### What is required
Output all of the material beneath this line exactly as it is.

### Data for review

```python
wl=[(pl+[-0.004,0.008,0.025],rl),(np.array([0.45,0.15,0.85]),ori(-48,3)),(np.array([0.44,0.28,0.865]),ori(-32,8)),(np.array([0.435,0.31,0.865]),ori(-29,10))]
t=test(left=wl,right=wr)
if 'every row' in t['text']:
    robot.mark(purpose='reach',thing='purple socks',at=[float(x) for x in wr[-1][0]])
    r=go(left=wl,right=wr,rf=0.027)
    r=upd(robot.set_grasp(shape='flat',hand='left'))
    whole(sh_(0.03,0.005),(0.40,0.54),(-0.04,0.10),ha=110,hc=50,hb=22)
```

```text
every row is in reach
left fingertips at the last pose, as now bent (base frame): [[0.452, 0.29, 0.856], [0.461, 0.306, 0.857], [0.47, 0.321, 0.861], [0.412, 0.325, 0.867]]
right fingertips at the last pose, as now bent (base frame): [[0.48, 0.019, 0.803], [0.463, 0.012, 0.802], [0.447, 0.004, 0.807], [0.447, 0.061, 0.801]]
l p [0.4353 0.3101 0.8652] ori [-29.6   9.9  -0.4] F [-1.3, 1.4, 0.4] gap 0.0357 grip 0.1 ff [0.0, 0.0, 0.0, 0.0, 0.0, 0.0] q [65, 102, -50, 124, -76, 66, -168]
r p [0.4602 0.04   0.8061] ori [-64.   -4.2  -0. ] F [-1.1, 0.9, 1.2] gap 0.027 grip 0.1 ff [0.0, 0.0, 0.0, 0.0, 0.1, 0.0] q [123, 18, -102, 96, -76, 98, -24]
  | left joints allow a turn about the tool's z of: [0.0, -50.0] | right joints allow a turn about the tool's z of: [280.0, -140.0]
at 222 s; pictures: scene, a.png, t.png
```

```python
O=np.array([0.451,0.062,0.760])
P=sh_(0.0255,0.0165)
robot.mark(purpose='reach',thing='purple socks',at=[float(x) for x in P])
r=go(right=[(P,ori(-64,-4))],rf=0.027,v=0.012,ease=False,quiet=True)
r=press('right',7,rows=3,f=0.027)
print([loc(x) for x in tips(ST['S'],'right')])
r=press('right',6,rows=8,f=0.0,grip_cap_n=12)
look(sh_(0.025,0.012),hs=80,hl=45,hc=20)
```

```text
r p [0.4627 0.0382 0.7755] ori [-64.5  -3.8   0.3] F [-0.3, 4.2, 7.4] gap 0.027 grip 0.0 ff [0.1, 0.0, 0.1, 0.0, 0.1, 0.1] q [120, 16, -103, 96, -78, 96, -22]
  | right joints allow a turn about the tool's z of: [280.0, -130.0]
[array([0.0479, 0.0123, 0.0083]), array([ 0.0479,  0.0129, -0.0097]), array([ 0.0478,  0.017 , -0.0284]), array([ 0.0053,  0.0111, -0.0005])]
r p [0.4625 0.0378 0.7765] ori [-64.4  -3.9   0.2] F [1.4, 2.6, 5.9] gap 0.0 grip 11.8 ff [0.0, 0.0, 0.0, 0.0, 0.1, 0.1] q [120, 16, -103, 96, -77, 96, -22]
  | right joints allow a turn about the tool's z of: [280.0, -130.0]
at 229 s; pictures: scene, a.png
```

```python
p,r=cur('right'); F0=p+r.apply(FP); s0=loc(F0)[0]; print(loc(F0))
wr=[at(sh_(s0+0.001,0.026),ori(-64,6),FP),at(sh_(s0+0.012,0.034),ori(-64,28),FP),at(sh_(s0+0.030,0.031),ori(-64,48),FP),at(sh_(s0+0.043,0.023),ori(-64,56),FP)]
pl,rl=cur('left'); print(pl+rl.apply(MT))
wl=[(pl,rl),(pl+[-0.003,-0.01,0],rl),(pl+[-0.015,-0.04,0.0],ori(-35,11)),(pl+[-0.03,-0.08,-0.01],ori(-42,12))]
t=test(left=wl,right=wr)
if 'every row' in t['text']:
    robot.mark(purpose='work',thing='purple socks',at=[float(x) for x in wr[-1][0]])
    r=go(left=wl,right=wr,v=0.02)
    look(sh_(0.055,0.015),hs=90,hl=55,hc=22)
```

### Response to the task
```python
wl=[(pl+[-0.004,0.008,0.025],rl),(np.array([0.45,0.15,0.85]),ori(-48,3)),(np.array([0.44,0.28,0.865]),ori(-32,8)),(np.array([0.435,0.31,0.865]),ori(-29,10))]
t=test(left=wl,right=wr)
if 'every row' in t['text']:
    robot.mark(purpose='reach',thing='purple socks',at=[float(x) for x in wr[-1][0]])
    r=go(left=wl,right=wr,rf=0.027)
    r=upd(robot.set_grasp(shape='flat',hand='left'))
    whole(sh_(0.03,0.005),(0.40,0.54),(-0.04,0.10),ha=110,hc=50,hb=22)
```

```text
every row is in reach
left fingertips at the last pose, as now bent (base frame): [[0.452, 0.29, 0.856], [0.461, 0.306, 0.857], [0.47, 0.321, 0.861], [0.412, 0.325, 0.867]]
right fingertips at the last pose, as now bent (base frame): [[0.48, 0.019, 0.803], [0.463, 0.012, 0.802], [0.447, 0.004, 0.807], [0.447, 0.061, 0.801]]
l p [0.4353 0.3101 0.8652] ori [-29.6   9.9  -0.4] F [-1.3, 1.4, 0.4] gap 0.0357 grip 0.1 ff [0.0, 0.0, 0.0, 0.0, 0.0, 0.0] q [65, 102, -50, 124, -76, 66, -168]
r p [0.4602 0.04   0.8061] ori [-64.   -4.2  -0. ] F [-1.1, 0.9, 1.2] gap 0.027 grip 0.1 ff [0.0, 0.0, 0.0, 0.0, 0.1, 0.0] q [123, 18, -102, 96, -76, 98, -24]
  | left joints allow a turn about the tool's z of: [0.0, -50.0] | right joints allow a turn about the tool's z of: [280.0, -140.0]
at 222 s; pictures: scene, a.png, t.png
```

```python
O=np.array([0.451,0.062,0.760])
P=sh_(0.0255,0.0165)
robot.mark(purpose='reach',thing='purple socks',at=[float(x) for x in P])
r=go(right=[(P,ori(-64,-4))],rf=0.027,v=0.012,ease=False,quiet=True)
r=press('right',7,rows=3,f=0.027)
print([loc(x) for x in tips(ST['S'],'right')])
r=press('right',6,rows=8,f=0.0,grip_cap_n=12)
look(sh_(0.025,0.012),hs=80,hl=45,hc=20)
```

```text
r p [0.4627 0.0382 0.7755] ori [-64.5  -3.8   0.3] F [-0.3, 4.2, 7.4] gap 0.027 grip 0.0 ff [0.1, 0.0, 0.1, 0.0, 0.1, 0.1] q [120, 16, -103, 96, -78, 96, -22]
  | right joints allow a turn about the tool's z of: [280.0, -130.0]
[array([0.0479, 0.0123, 0.0083]), array([ 0.0479,  0.0129, -0.0097]), array([ 0.0478,  0.017 , -0.0284]), array([ 0.0053,  0.0111, -0.0005])]
r p [0.4625 0.0378 0.7765] ori [-64.4  -3.9   0.2] F [1.4, 2.6, 5.9] gap 0.0 grip 11.8 ff [0.0, 0.0, 0.0, 0.0, 0.1, 0.1] q [120, 16, -103, 96, -77, 96, -22]
  | right joints allow a turn about the tool's z of: [280.0, -130.0]
at 229 s; pictures: scene, a.png
```

```python
p,r=cur('right'); F0=p+r.apply(FP); s0=loc(F0)[0]; print(loc(F0))
wr=[at(sh_(s0+0.001,0.026),ori(-64,6),FP),at(sh_(s0+0.012,0.034),ori(-64,28),FP),at(sh_(s0+0.030,0.031),ori(-64,48),FP),at(sh_(s0+0.043,0.023),ori(-64,56),FP)]
pl,rl=cur('left'); print(pl+rl.apply(MT))
wl=[(pl,rl),(pl+[-0.003,-0.01,0],rl),(pl+[-0.015,-0.04,0.0],ori(-35,11)),(pl+[-0.03,-0.08,-0.01],ori(-42,12))]
t=test(left=wl,right=wr)
if 'every row' in t['text']:
    robot.mark(purpose='work',thing='purple socks',at=[float(x) for x in wr[-1][0]])
    r=go(left=wl,right=wr,v=0.02)
    look(sh_(0.055,0.015),hs=90,hl=55,hc=22)
```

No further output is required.